Su vida social fuera de la academia, la consulta y la investigación, se desenvolvió en el ámbito de la elite intelectual caraqueña. Lejos del ambiente político. Hombre de flux, chaleco, corbata, pañuelo en solapa, sombrero y regio bigote, de quien se sabe, asistía eventualmente a fiestas y gustaba bailar. Como arte, sin frivolidades. Más las orientaciones rectoras de su filosofía le habían llevado también a ejecutar el piano, el violín, dominar al menos 5 idiomas, publicar artículos en la revista “El Cojo Ilustrado”, incursionar en el campo literario con énfasis en la narrativa y practicar la fe católica con entrega y devoción.

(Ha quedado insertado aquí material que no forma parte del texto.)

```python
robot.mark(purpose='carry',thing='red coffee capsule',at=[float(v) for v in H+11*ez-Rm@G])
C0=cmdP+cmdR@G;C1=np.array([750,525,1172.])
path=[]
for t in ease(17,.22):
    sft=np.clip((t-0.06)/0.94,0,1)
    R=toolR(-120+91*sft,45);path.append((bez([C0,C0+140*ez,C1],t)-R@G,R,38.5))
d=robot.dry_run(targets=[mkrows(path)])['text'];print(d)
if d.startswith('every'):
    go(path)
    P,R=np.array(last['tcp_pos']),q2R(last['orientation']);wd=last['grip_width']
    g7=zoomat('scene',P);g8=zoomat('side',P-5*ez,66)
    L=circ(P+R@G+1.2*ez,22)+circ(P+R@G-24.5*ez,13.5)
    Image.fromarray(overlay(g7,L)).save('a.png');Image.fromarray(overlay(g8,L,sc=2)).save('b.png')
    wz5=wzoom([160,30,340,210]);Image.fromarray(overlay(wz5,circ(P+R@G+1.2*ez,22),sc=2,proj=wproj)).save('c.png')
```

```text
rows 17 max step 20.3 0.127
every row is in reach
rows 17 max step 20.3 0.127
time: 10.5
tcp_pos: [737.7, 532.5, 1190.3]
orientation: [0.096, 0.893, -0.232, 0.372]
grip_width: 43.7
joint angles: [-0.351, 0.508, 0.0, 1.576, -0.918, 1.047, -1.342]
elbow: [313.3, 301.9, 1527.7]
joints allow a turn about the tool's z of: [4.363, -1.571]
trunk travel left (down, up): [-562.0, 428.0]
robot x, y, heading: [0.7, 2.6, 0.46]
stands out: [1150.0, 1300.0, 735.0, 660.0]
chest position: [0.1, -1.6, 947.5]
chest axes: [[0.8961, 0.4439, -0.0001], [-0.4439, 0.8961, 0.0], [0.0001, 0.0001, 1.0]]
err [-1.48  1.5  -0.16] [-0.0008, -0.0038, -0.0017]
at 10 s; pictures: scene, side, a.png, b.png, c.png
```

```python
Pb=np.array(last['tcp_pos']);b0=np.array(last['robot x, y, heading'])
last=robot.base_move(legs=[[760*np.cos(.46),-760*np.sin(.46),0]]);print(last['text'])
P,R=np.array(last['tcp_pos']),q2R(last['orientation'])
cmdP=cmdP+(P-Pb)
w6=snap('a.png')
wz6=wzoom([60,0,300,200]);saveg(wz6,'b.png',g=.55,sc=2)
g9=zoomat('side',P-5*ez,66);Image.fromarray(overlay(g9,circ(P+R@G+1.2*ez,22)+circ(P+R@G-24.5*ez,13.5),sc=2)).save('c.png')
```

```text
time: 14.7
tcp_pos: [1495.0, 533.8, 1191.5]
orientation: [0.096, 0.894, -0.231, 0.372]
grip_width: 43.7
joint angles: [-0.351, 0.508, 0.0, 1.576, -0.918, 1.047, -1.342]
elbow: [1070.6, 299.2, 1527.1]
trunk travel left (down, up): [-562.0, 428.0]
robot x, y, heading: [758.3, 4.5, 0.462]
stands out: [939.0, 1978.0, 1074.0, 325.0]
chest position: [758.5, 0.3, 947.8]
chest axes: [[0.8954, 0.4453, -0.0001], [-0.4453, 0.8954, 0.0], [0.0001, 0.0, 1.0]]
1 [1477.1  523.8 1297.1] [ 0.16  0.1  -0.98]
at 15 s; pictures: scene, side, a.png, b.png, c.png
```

A juzgar por su intensa actividad intelectual, su vida privada se infiere austera, de absoluta entrega a la lectura, meditación, reflexión, oración y escritura. Su familia estaba constituida por 11 hermanos a quienes trajo desde la cordillera a Caracas. No se casó ni se le conoció compañera. Tampoco pudo entregarse al servicio de Dios en un monasterio, como fue su gran deseo, a pesar de haberlo intentado dos veces, 1908 y 1913, con decidida convicción. Aun así, su vida fue la de un Santo. Un auténtico Siervo de Dios. (Dedicado a mi hija, Dra. Pierina Varela, asilada en España).